Il Cuore dei Ghiacci

Scritto da Eternal Fantasy

 

 

La carovana avanzava arrancando sul sentiero coperto di neve. Era solo l’inizio dell’autunno, ma lì tra i monti Kataart, vicino al Circolo Polare Artico, l’inverno regnava incontrastato tutto l’anno. La vita era difficile, ma quel clima inclemente aveva forgiato il corpo e la mente degli esseri umani che vivevano sul confine del Regno dei Ghiacci Eterni, perché quella era la volontà del loro Signore: solo chi era abbastanza forte da convivere con la sua aspra legge aveva il diritto di abitare quella terra.

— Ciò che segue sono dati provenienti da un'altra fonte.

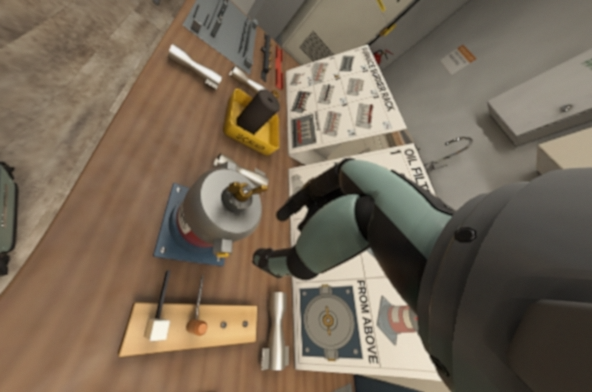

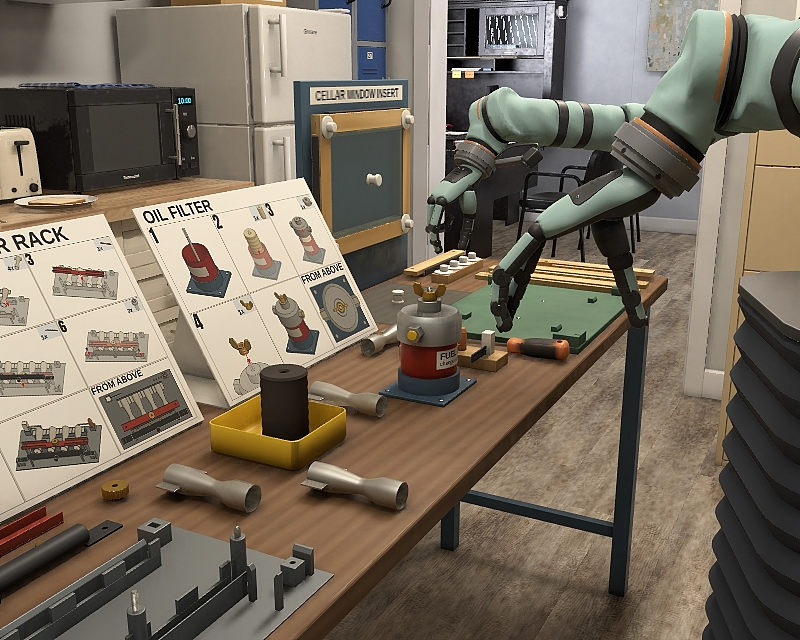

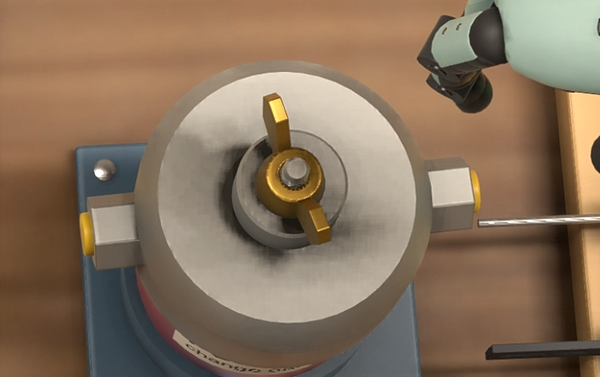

La giovane donna alzò lo sguardo verso la cima della montagna: quel luogo era il più bello del mondo ai suoi occhi; non per la prima volta, desiderò vedere le meraviglie che si celavano oltre il Confine: le infinite distese polari interdette agli uomini dove vagavano le creature del Nord, i Demoni del gelo, gli Spiriti nati dal freddo… e giungere un giorno al Polo, per scorgere il favoleggiato Palazzo dei Ghiacci… la dimora del mitologico Re di quel regno, Demone potentissimo e immortale considerato dagli uomini mera leggenda… ma non da coloro che vivevano sotto la sua egida, che sentivano la sua presenza in ogni respiro di quell’aria frizzante.

La ragazza fu destata dalla sua contemplazione dal richiamo del padre:

“Hilda! Non restare indietro!”

Lo raggiunse: “Papà, andremo a Nord un giorno?”

L’uomo rise: “Più a Nord? Ancora con la tua fissazione? Oltre il Confine vivono solo gli animali selvaggi e i Demoni; non sono clienti per mercanti come noi. No, figlia” tornò serio “accontentati della compagnia dei tuoi simili. La benevolenza delle Potenze si paga sempre a caro prezzo.”

La giovane rimase colpita da quelle parole, ma nel suo cuore appassionato non si spense il desiderio, bensì avvampò più forte.

“Non pensare al Nord.”

Trasalì. Alle sue spalle si era avvicinato il nuovo elemento della carovana, che si era unito a loro nell’ultimo paese che avevano visitato: era un giovanotto allegro e spigliato, e le piaceva molto. Lui continuò con disinvoltura: “Perché piuttosto non vieni a Sud con me? Andremo via da questo freddo e ci divertiremo sotto il sole.”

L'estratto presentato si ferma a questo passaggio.